Действительно, такая опасность существует. Как только цель анализа выходит за рамки простого понимания и концентрируется на теологической и философской проблеме, возникает угроза подмены своеобразия и развития конкретного образа умозрительной конструкцией. Опасность эта, однако, тем больше, чем тоньше метод анализа. Так, ученый типа Паскаля с его скрупулезным пониманием своеобразия живой материи и стремлением выразить его в отточенных понятиях мог бы стать источником гораздо более радикального рационализма, чем какой-нибудь Хьюм или Беркли, для которых это своеобразие — всего лишь конфигурация механических процессов. Ибо живому не стоит труда дистанцироваться от них, невозмутимо продолжая проявлять свою суть по соседству с их топорными конструкциями, в то время как исследователь первого типа проник бы своим гибким «esprit de finesse» [48] в его сокрытые глубины, используя для этой цели метод, изощренность которого привела бы, надо думать, к его торжеству над нетронутой целостностью.
В наши дни рационализм теряет свой прежний авторитет, все более явно уступая духовное превосходство иррациональности и интуиции. Поэтому важно более четко различать следующее: угрозу целостности познания живого создает вовсе не намерение использовать применительно к нему четкие понятийные категории, а лишь определенная предпосылка к этому. Любое познание, которое хочет стать наукой или хотя бы приобщиться к ней, рационально; характер же его определяется тем, как решен — задолго до конкретных усилий мысли — вопрос, суждено ли сущему и его познанию раствориться в рациональном. Лишь тот взгляд, согласно которому истинно одно только рациональное познание, а серьезного внимания заслуживает только рационально познаваемая действительность, служит угрозой содержанию и достоинству жизни, как это и выявилось в конце прошлого столетия.

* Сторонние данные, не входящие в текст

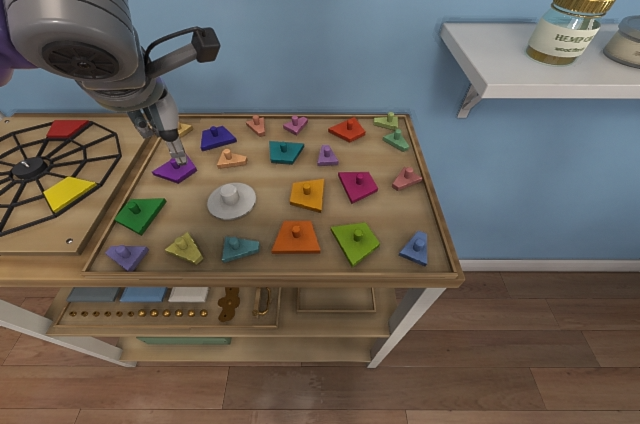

Напротив, суть нынешнего состояния познания состоит, как представляется, в том, что характер внутренних «полей напряжения» реальности, равно как и ее познания, проступает особенно четко. Куда ни глянь, бытие насыщено разумом. Каждая из его сфер, от механической до личностной, подвластна ему, идет ли речь о структуре или качестве, о становлении или состоянии. Но ни одна из этих сфер, ни один из их компонентов не растворяется в ratio, ибо бытие содержит в любой из своих категорий — от личностной до механической, от целого до частности — в числе прочего и алогичный элемент; притом не только как некий дефект на фоне противоположного элемента, но и как его сущностный противовес [49]. Требуется, следовательно, такое стремление к универсальной рациональности, которое не исключает иррационального, отводя ему в лучшем случае некую сомнительную побочную роль (что вызывает в ответ столь же радикальный иррационализм, признающий лишь интуицию и смену образов и объявляющий ratio врагом всего живого), а заведомо исходит из своей соотнесенности с антиподом.
Такая рациональность неизменно ощущает себя живым контрапунктом благодаря алогичному элементу бытия, который сам по себе доступен только интуиции. Более того, ее просветляющая деятельность успешна именно потому, что она осознает невозможность до конца разгадать все загадки того самого бытия, о котором она печется, и что невозможность эта ей по нраву.
Здесь перед нами предстает, следовательно, такое стремление к рациональному, которое ни в коем случае нельзя считать «рационалистическим» [50]. Это находит свое выражение не в спаде динамики познания или, скажем, в исключении из исследования определенных тем или же их аспектов. Не существует ничего такого, что оставалось бы для этого познания недосягаемым.